Seronegative autoimmune hepatitis in children: Spectrum of disorders.

作者信息

Maggiore Giuseppe, Socie Gérard, Sciveres Marco, Roque-Afonso Anne-Marie, Nastasio Silvia, Johanet Catherine, Gottrand Fréderic, Fournier-Favre Sébastien, Jacquemin Emmanuel, Bernard Olivier

机构信息

Dipartimento di Medicina Clinica e Sperimentale, Università di Pisa, Gastroenterologia Pediatrica, Azienda Ospedaliera Universitaria Pisana, Pisa, Italy; Epatologia Pediatrica e Trapianto di fegato, ISMETT, University of Pittsburgh Medical Center, Palermo, Italy.

Hématologie/Greffe de Moelle, INSERM U 1160 AP-HP, Université Paris VII, Hôpital Saint Louis, Paris, France.

出版信息

Dig Liver Dis. 2016 Jul;48(7):785-91. doi: 10.1016/j.dld.2016.03.015. Epub 2016 Mar 28.

Abstract

BACKGROUND

A few children with acute or chronic liver disease display histological features compatible with autoimmune hepatitis, but lack specific serological markers.

AIM

To describe features, management and outcome of childhood seronegative autoimmune hepatitis.

METHODS

From 1988 to 2010, 38 children were included under the following criteria: negative virological studies, no serum autoantibodies, exclusion of other causes of liver diseases, and liver histology compatible with autoimmune hepatitis.

RESULTS

Four groups were identified: (1) 12 with increased serum gamma globulin concentrations; (2) 10 with normal or low serum gamma globulins and no combined blood disease; (3) 10 with combined aplastic anemia; and (4) 6 with peripheral thrombocytopenia with/without neutropenia. Immunosuppressive treatment was associated with aminotransferases normalization in all but one child who required liver transplantation. Relapses occurred in 10 children.
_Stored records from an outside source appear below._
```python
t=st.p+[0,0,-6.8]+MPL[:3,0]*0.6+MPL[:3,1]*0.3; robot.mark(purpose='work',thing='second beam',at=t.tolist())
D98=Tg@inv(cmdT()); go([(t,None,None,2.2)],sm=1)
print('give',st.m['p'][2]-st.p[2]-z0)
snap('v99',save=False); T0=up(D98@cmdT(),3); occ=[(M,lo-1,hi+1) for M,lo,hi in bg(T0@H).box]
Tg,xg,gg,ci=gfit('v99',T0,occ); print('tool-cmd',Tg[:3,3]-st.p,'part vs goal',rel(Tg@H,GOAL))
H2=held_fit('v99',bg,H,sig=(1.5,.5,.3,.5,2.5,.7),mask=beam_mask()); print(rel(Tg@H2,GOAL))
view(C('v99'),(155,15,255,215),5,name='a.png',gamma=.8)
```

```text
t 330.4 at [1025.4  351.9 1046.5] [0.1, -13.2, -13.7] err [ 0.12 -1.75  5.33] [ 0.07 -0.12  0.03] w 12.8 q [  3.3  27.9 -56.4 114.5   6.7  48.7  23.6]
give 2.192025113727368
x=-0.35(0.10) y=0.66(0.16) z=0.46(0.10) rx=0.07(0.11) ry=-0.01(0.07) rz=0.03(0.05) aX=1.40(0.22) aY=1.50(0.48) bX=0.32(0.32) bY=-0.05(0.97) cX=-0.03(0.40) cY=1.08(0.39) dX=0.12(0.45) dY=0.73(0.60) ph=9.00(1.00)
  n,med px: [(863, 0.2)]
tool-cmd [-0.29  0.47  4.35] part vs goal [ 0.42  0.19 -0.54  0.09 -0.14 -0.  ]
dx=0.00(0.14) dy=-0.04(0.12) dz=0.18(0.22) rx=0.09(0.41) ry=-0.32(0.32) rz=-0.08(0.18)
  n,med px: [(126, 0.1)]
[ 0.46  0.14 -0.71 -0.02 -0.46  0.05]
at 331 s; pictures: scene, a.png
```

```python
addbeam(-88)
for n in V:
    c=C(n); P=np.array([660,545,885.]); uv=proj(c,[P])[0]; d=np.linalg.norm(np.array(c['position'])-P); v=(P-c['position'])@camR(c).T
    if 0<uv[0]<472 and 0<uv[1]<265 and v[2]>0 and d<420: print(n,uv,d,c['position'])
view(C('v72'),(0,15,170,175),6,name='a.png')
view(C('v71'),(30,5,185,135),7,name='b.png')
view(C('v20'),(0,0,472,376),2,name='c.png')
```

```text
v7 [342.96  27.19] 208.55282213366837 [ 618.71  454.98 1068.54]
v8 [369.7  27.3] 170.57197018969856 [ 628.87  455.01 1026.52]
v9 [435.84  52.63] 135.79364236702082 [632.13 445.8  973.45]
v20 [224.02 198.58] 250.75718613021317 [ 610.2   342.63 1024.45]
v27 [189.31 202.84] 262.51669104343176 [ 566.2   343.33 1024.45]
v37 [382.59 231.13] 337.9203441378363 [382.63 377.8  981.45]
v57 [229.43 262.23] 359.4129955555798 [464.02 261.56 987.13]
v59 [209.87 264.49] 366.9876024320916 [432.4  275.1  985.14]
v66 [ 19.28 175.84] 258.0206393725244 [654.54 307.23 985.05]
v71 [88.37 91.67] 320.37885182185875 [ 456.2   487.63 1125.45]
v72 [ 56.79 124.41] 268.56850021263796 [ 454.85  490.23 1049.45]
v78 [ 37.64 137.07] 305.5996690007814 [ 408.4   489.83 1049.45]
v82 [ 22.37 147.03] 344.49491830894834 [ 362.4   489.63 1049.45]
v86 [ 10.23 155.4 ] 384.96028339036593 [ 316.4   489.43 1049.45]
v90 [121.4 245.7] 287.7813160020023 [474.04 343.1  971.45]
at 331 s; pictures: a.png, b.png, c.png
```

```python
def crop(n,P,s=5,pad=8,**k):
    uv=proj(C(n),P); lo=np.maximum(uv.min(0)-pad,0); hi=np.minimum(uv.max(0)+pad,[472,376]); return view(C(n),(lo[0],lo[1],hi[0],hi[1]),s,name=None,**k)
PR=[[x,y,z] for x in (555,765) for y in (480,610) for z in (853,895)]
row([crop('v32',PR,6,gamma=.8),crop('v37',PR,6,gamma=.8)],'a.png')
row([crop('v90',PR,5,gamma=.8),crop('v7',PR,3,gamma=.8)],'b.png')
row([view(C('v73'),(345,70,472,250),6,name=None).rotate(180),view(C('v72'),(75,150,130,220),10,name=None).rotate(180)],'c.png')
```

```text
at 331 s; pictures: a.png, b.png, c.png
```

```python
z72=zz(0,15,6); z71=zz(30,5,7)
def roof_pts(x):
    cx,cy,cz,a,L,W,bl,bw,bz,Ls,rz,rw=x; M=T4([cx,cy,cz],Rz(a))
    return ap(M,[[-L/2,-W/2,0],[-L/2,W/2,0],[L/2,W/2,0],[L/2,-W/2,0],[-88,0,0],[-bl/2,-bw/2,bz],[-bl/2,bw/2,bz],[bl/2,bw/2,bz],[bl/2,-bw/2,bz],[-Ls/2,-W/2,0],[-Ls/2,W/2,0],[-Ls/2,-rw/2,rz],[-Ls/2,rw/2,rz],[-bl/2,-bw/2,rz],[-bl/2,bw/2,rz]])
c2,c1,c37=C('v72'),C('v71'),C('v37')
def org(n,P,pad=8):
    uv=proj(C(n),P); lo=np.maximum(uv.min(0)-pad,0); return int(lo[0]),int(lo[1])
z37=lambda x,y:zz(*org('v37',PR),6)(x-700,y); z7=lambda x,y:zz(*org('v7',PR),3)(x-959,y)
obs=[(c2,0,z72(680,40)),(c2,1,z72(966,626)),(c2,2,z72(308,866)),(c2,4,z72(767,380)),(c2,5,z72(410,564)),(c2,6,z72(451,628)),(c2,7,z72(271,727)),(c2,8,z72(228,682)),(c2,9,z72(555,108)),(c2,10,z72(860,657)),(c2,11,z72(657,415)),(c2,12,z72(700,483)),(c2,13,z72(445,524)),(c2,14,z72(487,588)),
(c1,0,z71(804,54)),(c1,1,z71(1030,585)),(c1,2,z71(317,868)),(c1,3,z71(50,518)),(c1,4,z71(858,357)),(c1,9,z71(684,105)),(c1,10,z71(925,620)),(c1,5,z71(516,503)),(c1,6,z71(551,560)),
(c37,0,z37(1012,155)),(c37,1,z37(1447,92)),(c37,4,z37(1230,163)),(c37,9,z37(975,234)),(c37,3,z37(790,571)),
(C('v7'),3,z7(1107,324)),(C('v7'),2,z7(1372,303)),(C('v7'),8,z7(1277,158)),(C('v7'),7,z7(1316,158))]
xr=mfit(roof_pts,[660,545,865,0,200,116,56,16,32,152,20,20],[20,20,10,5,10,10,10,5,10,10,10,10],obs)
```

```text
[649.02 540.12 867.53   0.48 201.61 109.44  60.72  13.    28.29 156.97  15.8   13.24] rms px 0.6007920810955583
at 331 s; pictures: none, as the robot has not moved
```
Lymphocytopenia was found at the time of the diagnosis of hepatitis in 13 children, 12 in groups 3 or 4. All 38 children are alive after 4-17 years, 18 still under immunosuppression.

CONCLUSIONS

Childhood seronegative autoimmune hepatitis includes a spectrum of disorders. Early liver histology is recommended and, if compatible with autoimmune hepatitis, immunosuppressive treatment should be started. Initial lymphocytopenia may indicate future hematological complication.

摘要

背景

一些患有急性或慢性肝病的儿童表现出与自身免疫性肝炎相符的组织学特征,但缺乏特异性血清学标志物。

目的

描述儿童血清阴性自身免疫性肝炎的特征、治疗及预后。

方法

1988年至2010年,纳入38名儿童,符合以下标准:病毒学研究阴性、无血清自身抗体、排除其他肝病病因且肝脏组织学与自身免疫性肝炎相符。

结果

分为四组:(1)12名血清γ球蛋白浓度升高;(2)10名血清γ球蛋白正常或降低且无合并血液系统疾病;(3)10名合并再生障碍性贫血;(4)6名伴有外周血小板减少伴或不伴中性粒细胞减少。除1名需要肝移植的儿童外,免疫抑制治疗均使转氨酶恢复正常。10名儿童复发。13名儿童在肝炎诊断时发现淋巴细胞减少,其中12名在第3组或第4组。38名儿童在4至17年后均存活,18名仍在接受免疫抑制治疗。

结论

儿童血清阴性自身免疫性肝炎包括一系列疾病。建议早期进行肝脏组织学检查,若与自身免疫性肝炎相符,应开始免疫抑制治疗。初始淋巴细胞减少可能预示未来的血液学并发症。